This is the curve from out plotted points. The y-axis is the number of coffee filters, and the x-axis is the absolute values of slope averages of the five trials for each value of filters. With the power fit line, the A = k and the B = n in the drag equation we used. Drag = k|v|^n. For our value of n, we have a 2.289. The actual is supposed to be a 2. Our percent error is 14.45%.
The equation for drag moving through a fluid is:
drag = .5*density*v^2*area*drag coefficient
This is equation is similar to ours where velocity is squared. However, in the fluid equation are is used not surface area. To compare the drag fluid equation to the normal drag equation (drag = 1/4 * Av^2) you can see many more similarities.

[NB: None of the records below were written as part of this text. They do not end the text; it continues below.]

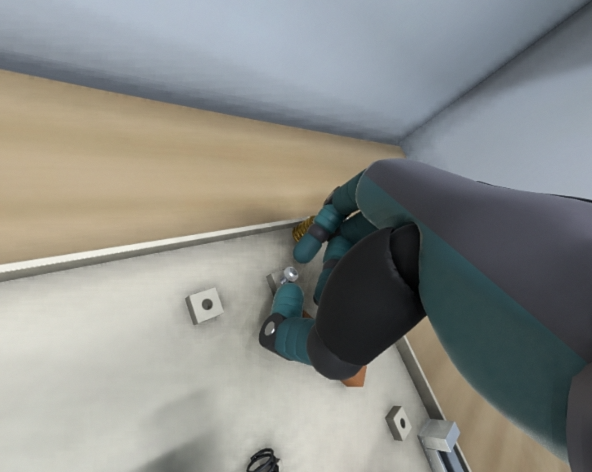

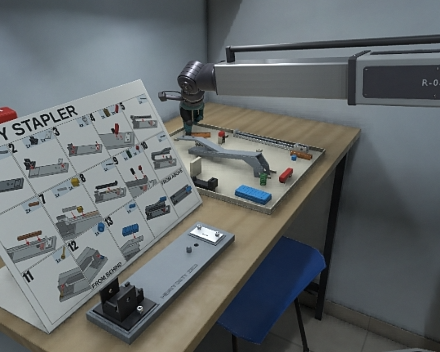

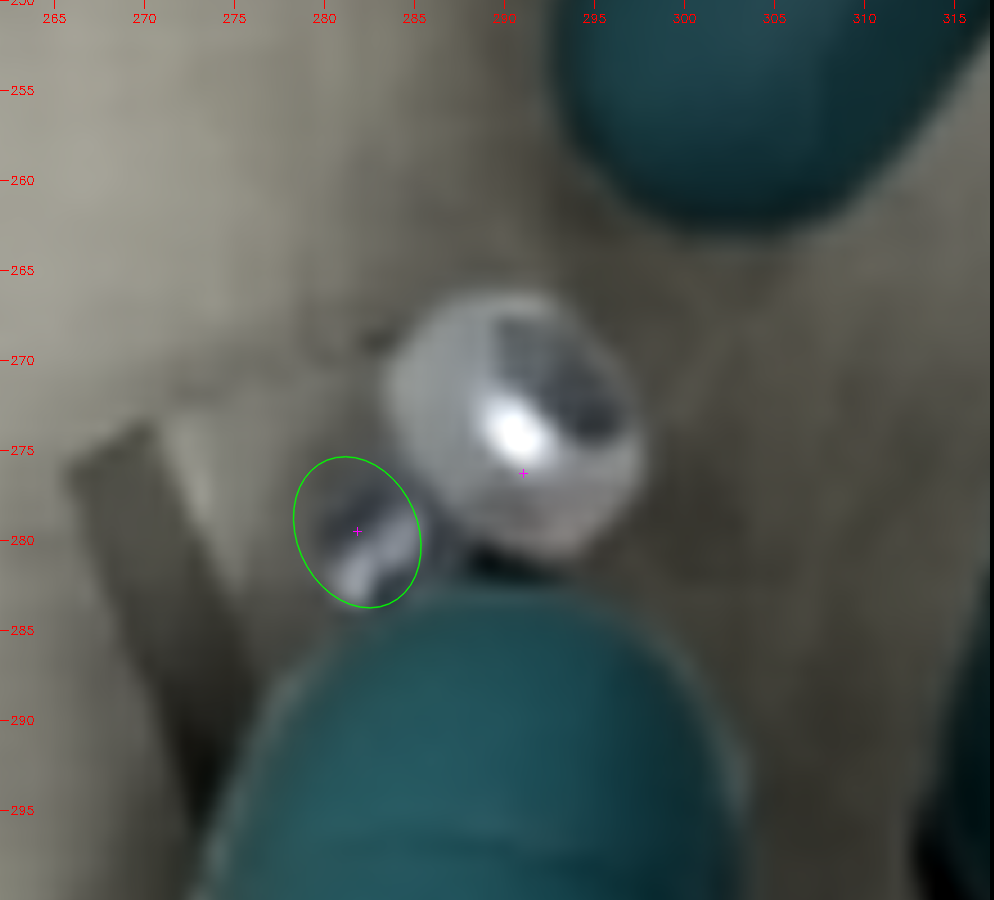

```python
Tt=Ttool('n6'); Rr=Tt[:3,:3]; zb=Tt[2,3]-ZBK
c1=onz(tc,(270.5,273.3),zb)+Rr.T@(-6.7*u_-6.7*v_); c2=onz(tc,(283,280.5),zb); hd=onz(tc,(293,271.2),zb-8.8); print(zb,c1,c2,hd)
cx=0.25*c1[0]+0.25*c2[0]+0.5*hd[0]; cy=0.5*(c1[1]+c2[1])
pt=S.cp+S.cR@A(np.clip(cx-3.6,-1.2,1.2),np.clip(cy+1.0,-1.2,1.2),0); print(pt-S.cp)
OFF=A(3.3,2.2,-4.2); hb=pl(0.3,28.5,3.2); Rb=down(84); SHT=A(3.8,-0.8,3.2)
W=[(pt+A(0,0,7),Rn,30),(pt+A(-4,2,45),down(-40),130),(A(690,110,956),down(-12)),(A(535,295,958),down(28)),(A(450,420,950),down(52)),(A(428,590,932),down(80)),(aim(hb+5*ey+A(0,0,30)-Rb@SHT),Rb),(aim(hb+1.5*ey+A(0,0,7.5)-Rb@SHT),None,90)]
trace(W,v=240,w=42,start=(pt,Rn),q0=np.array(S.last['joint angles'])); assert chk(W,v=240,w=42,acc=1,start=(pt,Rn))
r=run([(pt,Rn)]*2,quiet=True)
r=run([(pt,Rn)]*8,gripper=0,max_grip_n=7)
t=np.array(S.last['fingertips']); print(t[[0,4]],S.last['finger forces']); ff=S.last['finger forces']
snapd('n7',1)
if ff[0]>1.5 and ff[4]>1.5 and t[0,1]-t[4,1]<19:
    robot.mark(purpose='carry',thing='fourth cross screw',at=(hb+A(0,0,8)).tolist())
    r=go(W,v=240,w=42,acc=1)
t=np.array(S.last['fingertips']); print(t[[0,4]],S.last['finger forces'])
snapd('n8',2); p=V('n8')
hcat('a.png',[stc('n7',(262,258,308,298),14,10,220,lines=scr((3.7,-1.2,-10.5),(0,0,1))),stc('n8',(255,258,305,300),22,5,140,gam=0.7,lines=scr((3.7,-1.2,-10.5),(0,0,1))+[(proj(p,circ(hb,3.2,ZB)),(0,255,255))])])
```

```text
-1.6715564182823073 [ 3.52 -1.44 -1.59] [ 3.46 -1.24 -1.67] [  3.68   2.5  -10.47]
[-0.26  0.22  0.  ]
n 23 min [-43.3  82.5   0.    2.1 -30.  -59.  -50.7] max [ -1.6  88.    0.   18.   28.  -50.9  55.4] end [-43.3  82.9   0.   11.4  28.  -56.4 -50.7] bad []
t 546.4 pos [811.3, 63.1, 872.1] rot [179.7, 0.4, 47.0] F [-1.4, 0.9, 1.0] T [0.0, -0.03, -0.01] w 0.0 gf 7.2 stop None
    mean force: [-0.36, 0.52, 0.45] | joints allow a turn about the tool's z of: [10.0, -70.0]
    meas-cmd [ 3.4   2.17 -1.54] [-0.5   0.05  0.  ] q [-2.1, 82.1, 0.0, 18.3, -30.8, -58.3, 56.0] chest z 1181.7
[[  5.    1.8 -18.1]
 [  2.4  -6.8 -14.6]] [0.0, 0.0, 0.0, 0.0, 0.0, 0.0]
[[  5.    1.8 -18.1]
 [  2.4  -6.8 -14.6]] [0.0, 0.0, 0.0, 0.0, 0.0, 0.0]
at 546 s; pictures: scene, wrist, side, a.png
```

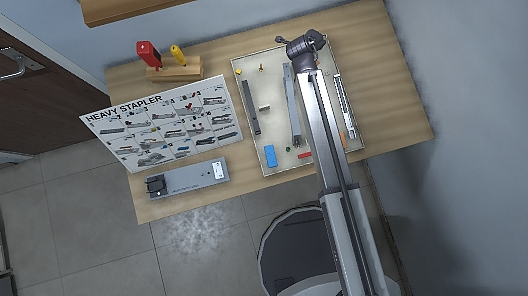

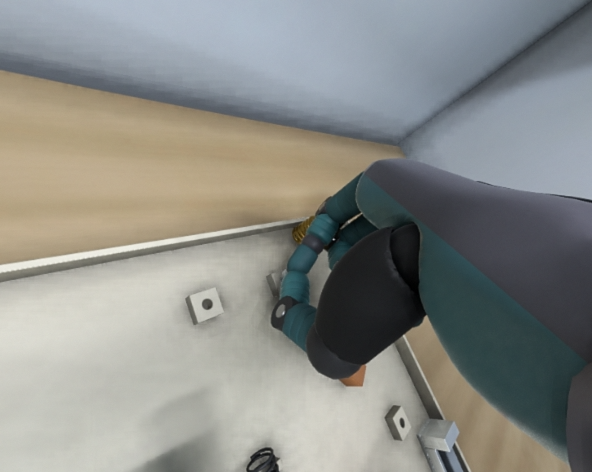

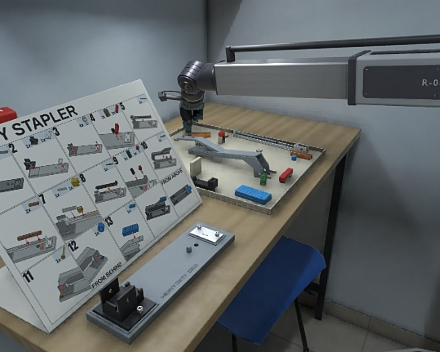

Conclusion: We learned that air slows down the fall of objects. Also, the less mass there is the more the air acts upon it. Our error could be from not dropping from the exact same height each time. Not dropping it at the same height does affect the experiment. The higher we drop the coffee filter, the longer it takes to reach the ground. If we had dropped the filters from the exact same height each time, then we would have better numbers. Next time, we can make sure we drop the filters at the exact same height and even do more trials to have more data.
Raychel, nice writeup. Does the height affect the experiment? Can you explain?
ReplyDeleteIn the lab procedure it says:
"Look in the section on drag forces in your text and write down the equation given there for the drag force on an object moving through a fluid. How does your value of n compare with the value given in the text? What does the other fit parameter represent? Explain."
You do a good job with n. What about the other fit parameter? (Also, THIS could be correlated to a source of error).
grade for now == s-
Let me know when you've fixed the above comments and I'll regrade.